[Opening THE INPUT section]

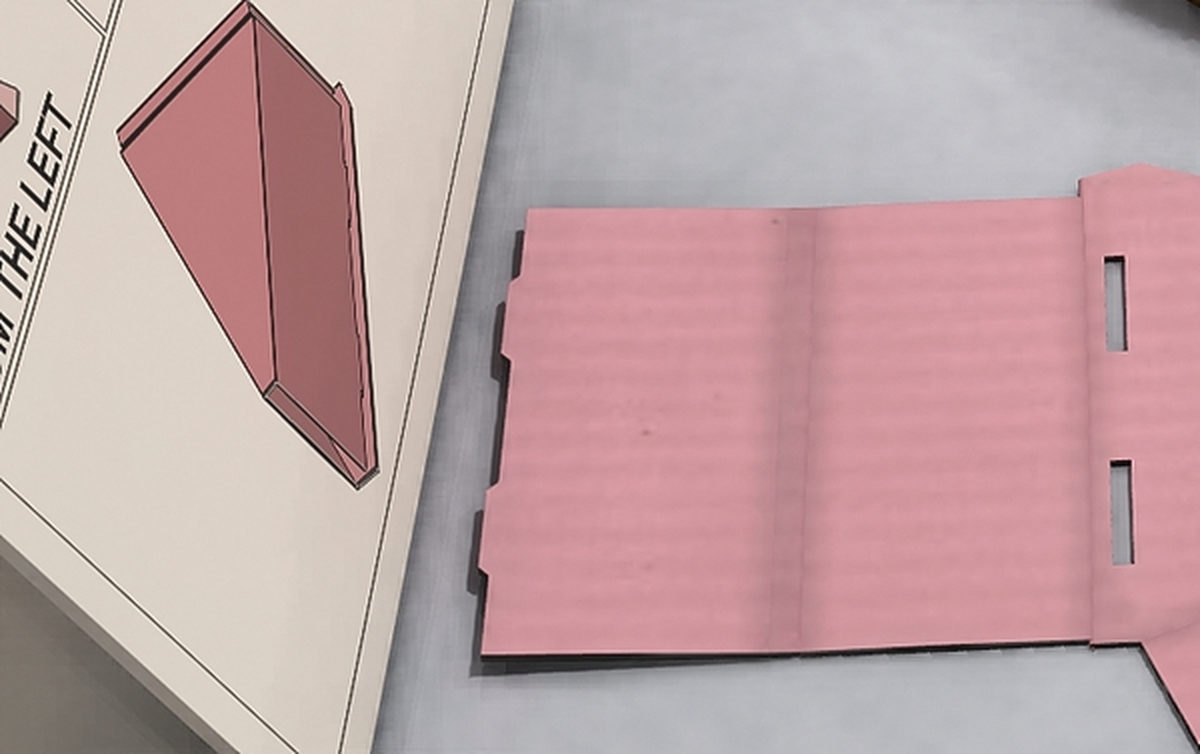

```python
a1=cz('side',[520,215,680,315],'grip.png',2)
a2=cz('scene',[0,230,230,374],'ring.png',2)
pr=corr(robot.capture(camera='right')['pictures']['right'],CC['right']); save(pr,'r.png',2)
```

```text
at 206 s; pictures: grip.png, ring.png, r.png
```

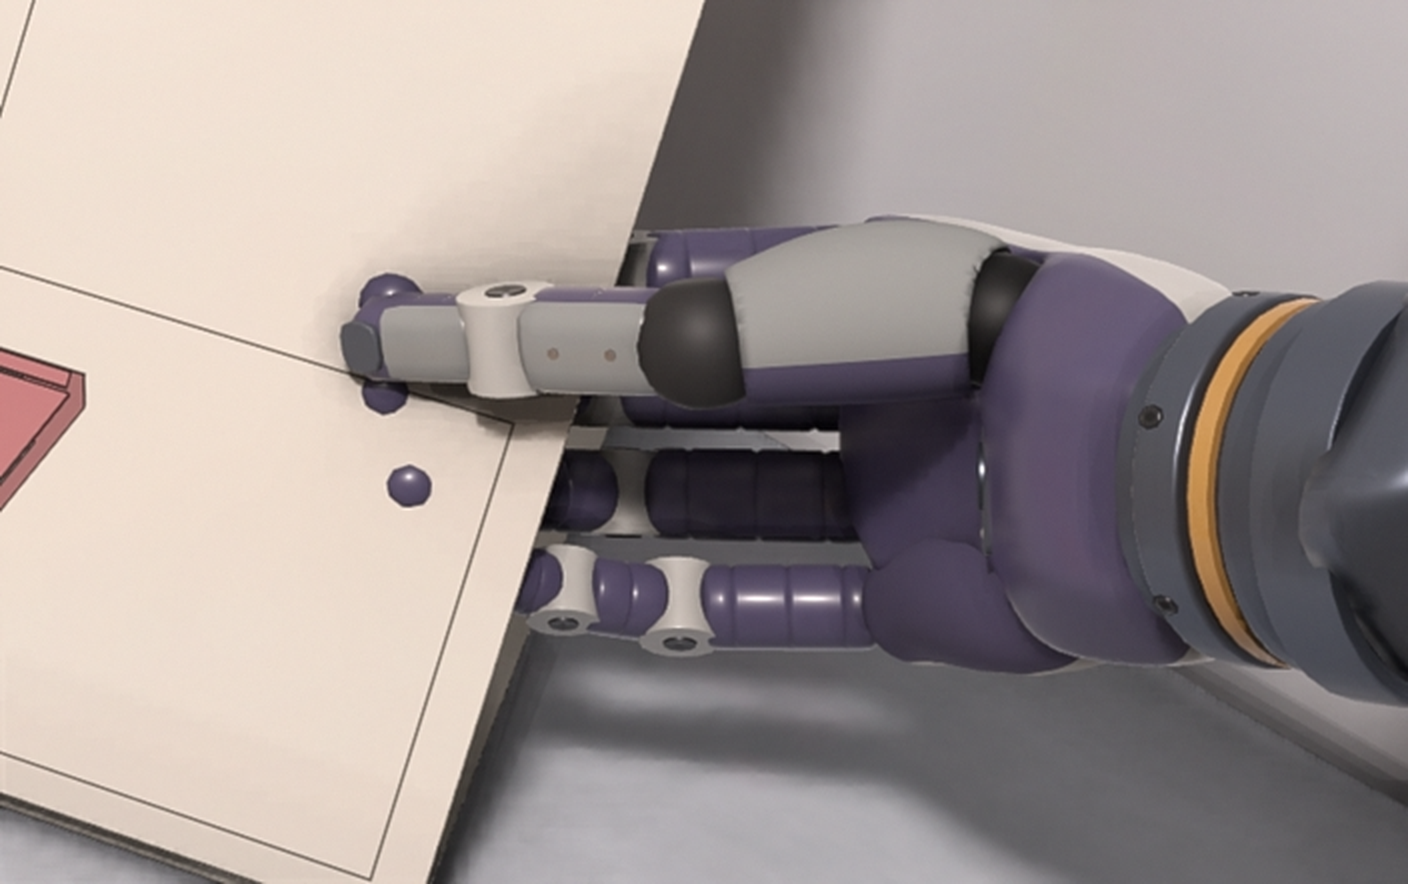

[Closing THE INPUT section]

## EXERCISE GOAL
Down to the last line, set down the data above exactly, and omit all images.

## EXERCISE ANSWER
```python
a1=cz('side',[520,215,680,315],'grip.png',2)
a2=cz('scene',[0,230,230,374],'ring.png',2)
pr=corr(robot.capture(camera='right')['pictures']['right'],CC['right']); save(pr,'r.png',2)
```

```text
at 206 s; pictures: grip.png, ring.png, r.png
```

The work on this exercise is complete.